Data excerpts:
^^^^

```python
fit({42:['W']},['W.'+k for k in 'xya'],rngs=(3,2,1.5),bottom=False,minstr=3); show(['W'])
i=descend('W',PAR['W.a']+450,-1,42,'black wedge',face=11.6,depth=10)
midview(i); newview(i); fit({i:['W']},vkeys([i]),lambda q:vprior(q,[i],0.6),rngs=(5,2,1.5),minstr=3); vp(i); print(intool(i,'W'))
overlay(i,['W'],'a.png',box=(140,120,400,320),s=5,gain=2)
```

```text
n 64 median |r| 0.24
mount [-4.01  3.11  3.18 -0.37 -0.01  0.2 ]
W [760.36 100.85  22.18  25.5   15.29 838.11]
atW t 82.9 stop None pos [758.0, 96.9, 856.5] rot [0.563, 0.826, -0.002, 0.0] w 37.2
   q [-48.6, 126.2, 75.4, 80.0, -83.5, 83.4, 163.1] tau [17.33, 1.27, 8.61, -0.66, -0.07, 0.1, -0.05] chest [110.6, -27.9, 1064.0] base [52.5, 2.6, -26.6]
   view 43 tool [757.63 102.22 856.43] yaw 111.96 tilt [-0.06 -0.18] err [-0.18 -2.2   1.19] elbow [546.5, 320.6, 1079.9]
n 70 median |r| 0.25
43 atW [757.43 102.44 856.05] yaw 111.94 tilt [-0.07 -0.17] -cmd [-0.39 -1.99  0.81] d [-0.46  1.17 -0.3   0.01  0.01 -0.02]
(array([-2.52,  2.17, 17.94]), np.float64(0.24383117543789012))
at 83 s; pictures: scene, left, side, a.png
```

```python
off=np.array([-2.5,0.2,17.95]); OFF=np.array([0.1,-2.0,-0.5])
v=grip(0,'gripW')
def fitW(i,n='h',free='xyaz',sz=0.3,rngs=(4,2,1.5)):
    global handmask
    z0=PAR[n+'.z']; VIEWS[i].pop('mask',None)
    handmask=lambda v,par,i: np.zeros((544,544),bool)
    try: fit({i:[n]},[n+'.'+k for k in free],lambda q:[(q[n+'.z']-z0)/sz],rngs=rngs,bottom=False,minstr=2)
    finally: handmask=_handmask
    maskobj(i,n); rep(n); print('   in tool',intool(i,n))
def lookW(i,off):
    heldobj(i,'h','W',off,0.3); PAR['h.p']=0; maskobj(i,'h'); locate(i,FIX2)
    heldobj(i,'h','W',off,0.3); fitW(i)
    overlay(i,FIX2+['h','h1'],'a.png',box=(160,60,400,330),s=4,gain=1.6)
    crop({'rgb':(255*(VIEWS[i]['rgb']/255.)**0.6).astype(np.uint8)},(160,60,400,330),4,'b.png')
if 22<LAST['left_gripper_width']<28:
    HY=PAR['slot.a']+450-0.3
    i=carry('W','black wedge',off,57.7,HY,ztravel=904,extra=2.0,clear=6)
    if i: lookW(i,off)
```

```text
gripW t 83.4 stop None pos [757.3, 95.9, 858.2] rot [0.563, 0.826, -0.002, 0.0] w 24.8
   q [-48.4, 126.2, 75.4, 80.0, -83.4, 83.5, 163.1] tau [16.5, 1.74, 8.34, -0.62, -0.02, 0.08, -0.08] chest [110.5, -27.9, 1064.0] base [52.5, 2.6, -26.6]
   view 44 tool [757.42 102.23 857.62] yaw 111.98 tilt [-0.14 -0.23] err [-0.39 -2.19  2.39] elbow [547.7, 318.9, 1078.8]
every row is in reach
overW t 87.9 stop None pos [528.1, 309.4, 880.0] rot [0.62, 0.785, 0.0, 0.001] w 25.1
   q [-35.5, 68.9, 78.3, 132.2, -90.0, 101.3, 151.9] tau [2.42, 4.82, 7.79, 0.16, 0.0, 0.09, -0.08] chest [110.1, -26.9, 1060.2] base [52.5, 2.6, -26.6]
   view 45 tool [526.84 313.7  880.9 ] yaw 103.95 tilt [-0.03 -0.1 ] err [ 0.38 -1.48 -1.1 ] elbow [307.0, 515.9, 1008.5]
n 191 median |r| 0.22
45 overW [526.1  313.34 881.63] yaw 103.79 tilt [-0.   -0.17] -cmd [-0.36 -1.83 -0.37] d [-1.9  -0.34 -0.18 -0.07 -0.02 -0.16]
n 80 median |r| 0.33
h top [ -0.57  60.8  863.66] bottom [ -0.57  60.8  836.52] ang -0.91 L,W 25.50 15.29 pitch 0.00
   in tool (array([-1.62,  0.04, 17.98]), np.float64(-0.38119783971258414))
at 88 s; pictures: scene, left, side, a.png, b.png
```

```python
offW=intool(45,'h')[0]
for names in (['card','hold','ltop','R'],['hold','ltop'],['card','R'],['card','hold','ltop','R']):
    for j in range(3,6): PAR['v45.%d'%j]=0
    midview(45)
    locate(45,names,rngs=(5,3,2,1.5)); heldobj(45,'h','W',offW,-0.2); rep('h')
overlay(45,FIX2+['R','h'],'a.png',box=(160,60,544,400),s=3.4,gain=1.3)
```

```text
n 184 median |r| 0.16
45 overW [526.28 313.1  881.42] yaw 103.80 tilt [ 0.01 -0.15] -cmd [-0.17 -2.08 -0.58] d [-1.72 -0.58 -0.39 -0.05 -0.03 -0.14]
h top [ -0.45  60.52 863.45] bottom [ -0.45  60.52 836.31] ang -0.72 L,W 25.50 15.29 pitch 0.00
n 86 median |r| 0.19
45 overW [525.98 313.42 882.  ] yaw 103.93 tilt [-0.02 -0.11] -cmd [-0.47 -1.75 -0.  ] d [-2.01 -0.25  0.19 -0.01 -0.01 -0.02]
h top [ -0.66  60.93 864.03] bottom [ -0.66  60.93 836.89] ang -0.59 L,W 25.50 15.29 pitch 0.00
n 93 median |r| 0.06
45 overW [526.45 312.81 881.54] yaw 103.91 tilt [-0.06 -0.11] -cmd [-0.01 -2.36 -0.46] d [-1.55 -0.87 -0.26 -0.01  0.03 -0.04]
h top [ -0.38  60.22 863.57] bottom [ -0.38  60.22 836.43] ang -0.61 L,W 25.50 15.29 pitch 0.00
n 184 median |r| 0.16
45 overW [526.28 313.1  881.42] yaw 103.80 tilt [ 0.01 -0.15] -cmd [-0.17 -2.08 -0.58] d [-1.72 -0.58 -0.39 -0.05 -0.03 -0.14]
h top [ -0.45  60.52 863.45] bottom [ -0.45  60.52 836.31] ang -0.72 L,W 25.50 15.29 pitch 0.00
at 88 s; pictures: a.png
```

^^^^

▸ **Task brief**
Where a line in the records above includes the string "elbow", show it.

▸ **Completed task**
   view 43 tool [757.63 102.22 856.43] yaw 111.96 tilt [-0.06 -0.18] err [-0.18 -2.2   1.19] elbow [546.5, 320.6, 1079.9]
   view 44 tool [757.42 102.23 857.62] yaw 111.98 tilt [-0.14 -0.23] err [-0.39 -2.19  2.39] elbow [547.7, 318.9, 1078.8]
   view 45 tool [526.84 313.7  880.9 ] yaw 103.95 tilt [-0.03 -0.1 ] err [ 0.38 -1.48 -1.1 ] elbow [307.0, 515.9, 1008.5]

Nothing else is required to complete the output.